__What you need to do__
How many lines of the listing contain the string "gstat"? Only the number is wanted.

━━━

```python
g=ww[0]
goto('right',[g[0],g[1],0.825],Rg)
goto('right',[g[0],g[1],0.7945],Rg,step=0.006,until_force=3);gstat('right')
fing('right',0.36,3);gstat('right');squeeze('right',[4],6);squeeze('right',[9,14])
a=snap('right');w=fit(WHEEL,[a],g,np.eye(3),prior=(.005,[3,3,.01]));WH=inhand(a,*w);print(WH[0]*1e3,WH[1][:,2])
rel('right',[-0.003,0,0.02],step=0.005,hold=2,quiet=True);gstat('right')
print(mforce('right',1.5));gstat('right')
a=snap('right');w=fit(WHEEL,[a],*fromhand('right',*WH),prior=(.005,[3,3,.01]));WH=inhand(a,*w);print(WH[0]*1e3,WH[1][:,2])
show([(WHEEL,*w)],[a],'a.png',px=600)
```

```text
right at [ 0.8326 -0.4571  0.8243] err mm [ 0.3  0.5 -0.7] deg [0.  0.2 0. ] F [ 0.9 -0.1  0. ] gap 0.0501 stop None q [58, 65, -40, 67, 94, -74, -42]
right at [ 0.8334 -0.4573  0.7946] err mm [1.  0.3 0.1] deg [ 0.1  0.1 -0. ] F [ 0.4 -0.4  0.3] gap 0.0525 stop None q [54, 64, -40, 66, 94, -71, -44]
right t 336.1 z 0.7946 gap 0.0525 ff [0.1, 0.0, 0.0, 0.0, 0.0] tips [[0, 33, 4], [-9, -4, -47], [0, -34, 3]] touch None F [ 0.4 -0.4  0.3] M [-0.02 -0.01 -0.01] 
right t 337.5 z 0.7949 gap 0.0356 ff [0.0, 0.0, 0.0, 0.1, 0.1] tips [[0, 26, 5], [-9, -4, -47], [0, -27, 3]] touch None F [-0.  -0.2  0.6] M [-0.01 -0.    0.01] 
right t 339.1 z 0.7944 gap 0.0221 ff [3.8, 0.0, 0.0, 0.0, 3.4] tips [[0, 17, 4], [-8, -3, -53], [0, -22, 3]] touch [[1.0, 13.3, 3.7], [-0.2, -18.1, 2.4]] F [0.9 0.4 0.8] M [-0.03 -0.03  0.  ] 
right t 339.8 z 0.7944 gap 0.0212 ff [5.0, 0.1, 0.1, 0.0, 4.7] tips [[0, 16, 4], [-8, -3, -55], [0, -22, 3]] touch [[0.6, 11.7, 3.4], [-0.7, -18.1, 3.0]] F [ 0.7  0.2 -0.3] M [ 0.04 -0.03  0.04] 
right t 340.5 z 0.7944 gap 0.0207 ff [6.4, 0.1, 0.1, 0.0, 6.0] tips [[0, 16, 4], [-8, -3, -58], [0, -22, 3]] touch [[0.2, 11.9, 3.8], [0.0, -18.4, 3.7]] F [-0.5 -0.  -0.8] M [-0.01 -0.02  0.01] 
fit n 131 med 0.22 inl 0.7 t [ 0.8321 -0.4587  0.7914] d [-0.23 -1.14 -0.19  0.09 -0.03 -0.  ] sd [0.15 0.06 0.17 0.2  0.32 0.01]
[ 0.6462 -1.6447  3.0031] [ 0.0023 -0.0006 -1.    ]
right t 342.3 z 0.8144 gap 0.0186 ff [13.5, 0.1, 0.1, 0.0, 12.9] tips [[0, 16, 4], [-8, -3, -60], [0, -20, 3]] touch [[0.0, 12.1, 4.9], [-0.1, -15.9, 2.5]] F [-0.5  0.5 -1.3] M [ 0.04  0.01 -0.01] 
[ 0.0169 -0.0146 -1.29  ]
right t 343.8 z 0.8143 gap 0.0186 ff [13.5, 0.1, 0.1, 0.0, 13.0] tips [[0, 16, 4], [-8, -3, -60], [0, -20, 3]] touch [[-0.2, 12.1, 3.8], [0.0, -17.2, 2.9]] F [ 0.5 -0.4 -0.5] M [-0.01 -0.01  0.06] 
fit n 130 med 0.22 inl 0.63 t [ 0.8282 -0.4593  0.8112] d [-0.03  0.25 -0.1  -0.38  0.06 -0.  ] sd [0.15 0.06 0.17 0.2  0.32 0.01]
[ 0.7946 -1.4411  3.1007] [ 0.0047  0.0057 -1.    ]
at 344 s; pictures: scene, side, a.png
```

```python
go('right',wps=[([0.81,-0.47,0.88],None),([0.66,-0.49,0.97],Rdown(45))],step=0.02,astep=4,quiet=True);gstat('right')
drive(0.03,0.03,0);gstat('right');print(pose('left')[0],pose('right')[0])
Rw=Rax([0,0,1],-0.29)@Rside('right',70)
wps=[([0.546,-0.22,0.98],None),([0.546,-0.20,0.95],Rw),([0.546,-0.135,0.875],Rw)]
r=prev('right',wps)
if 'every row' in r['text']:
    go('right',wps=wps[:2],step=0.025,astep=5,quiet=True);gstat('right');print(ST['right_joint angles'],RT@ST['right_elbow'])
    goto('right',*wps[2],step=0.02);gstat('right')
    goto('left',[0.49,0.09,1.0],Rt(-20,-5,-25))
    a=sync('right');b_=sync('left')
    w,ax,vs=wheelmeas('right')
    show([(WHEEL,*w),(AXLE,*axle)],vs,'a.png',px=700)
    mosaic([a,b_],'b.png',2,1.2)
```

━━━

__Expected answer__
8